The touchpad is one of the biggest I’ve seen in a laptop, so you can move your cursor around the large screen without having to lift your finger. I also like that the area you can press for a left or right mouse click is correspondingly giant, extending two-thirds of the way up the pad. I never had to look down to see where my finger was before trying to click.
Most importantly, it’s ultra responsive to movements, taps, and zoom swipes. Not once did my tap fail to register, and not once did it mistake a tap for a mouse click.
The one imperfection is that it doesn’t feel smooth to the touch. I felt like I had to drag, rather than glide, my finger around it.
On the keyboard above it, the keys press and rebound with the right level of tension, and they're stiff enough to avoid accidental presses. Each key dips in the middle, and more than on most laptops, guiding your fingers into position during hectic gaming sessions.
It jams more keys in than other laptops this size, with a full set of function keys, play/pause and rewind/forward buttons, a compact number pad, a dedicated button for Acer's control center, and an in-line power button, which frees up space beneath the screen for a key that you click to switch between performance modes.

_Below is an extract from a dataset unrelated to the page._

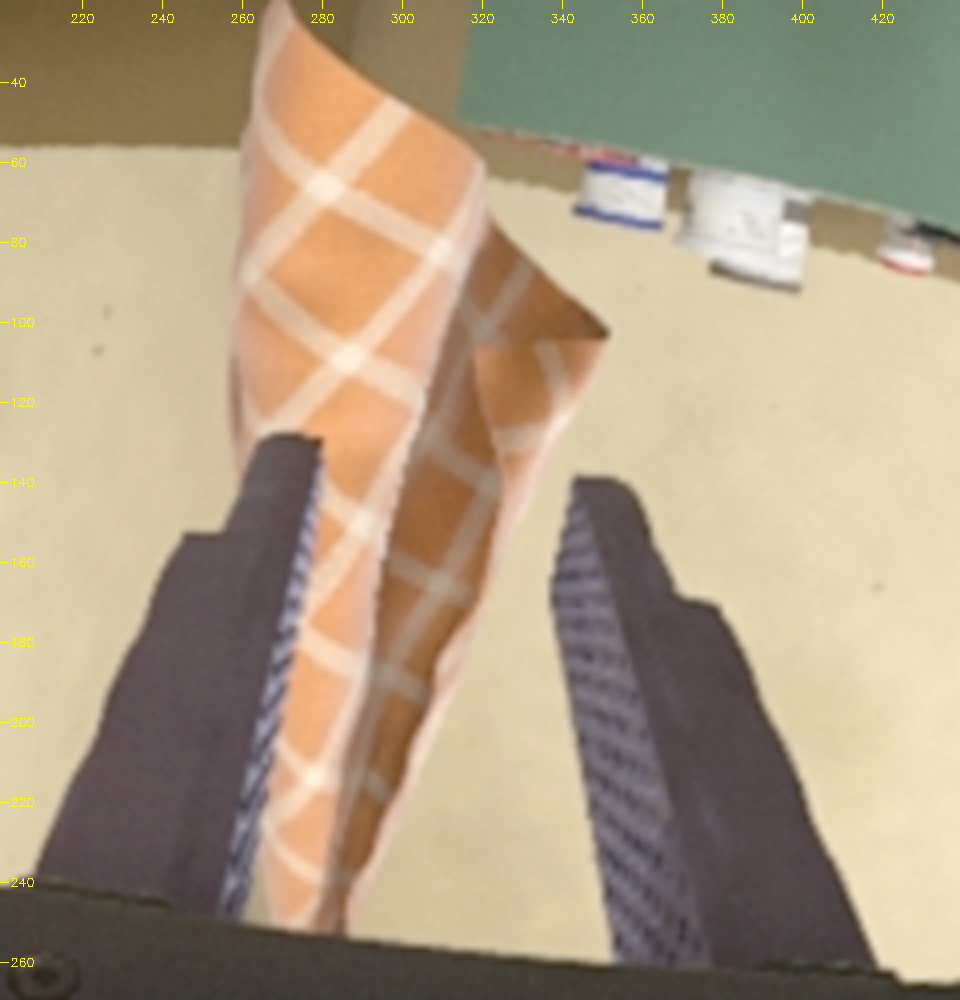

One negative: Some important keys for gaming are too small. The left shift – the one you might use for sprinting in a first-person shooter – is about half the size of a normal shift key, and far smaller than the right shift key, which is less important for gaming. Tab is similarly stunted, and the bottom row of keys is slightly shorter than the others, which includes left control (which I always assign to crouch). It's a design choice I don't understand.
As you can tell, on the design front the Predator Helios 16 is far from perfect.
But that can’t be said of one huge selling point of this machine: The delightful 2560x1600p display, with a refresh rate of 240Hz.
The variant I tested didn’t have the mini-LED display that the most expensive version of this laptop has, but the IPS LCD screen still felt bright, detailed, and colorful, with pin-sharp faces, crisp particle effects, and suitably foreboding dark areas.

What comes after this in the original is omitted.